Nur kurz hält der U-Bahn-Zug im Tunnel. Die Fahrgäste sehen sich erschrocken an. Dann ist da die Rolltreppe. Sie bewegt sich nicht mehr, als ob ihr jemand den Strom abgestellt hätte. In der Station flackert das Licht. Und wieder blitzt dieser eigenartige Blick von einem zum anderen. Hat uns die Krise jetzt wirklich erreicht?

Wie eine Tsunamiwarnung ist sie gekommen: Die Ankündigung, dass die Finanzkrise schon demnächst die Realwirtschaft treffen werde. „Es wird nur noch Tage dauern“, sagte kürzlich ein Vorstandschef einer heimischen Bank. Rezession, Arbeitslosigkeit, Rückkehr der 30er-Jahre – niemand wisse, was kommt.

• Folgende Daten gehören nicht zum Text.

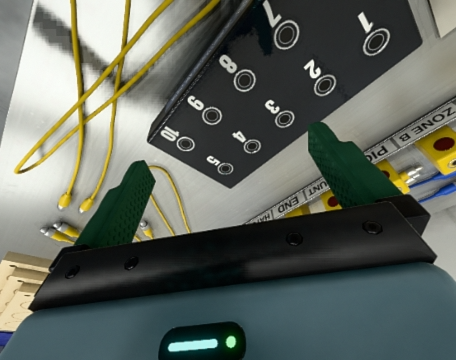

Gegenseitiges Herunterschaukeln

„Eine pessimistische Prognose folgt auf die nächste“, sagt der Wirtschaftsforscher Fritz Breuss. Es sei ein gegenseitiges „Herunterschaukeln“ im Gange, das durch Medien angetrieben werde, aber an dem sich alle, auch die Wirtschaftsinstitute beteiligten. So kommt es, dass mittlerweile Teile der Wirtschaft auf die Bremse treten, die eigentlich von der Finanzkrise überhaupt nicht betroffen wären. „Sie sind auf Vorrat vorsichtig“, so Breuss. Weil selbst gesunde Klein- und Mittelbetriebe neue Investitionen und Aufträge zurückhalten, weil Unternehmen die Dienstleistungen von Drittanbietern stornieren und weil viele Manager die drohende Krise nutzen, um die Zahl der Mitarbeiter zu reduzieren, wird die Spirale nach unten ganz real beschleunigt. Ein Ende ist noch nicht in Sicht.

„In dieser Situation wird Ballast abgeworfen“, sagt Gerlinde Fellner vom Institut für Volkswirtschaftspolitik und Industrieökonomie an der Wirtschaftsuniversität Wien. „Die Unternehmen befinden sich in einer Abwartestellung. Nichts wird mehr investiert. Jeder schaut auf die anderen, niemand traut sich vor.“ Im Marketing heißt dieses Phänomen „Bandwagon-Effekt“. Kunden warten mit ihrem Kauf so lange ab, bis andere zuerst gekauft haben. Jeder schaut geschreckt zum anderen. Aber alle halten still.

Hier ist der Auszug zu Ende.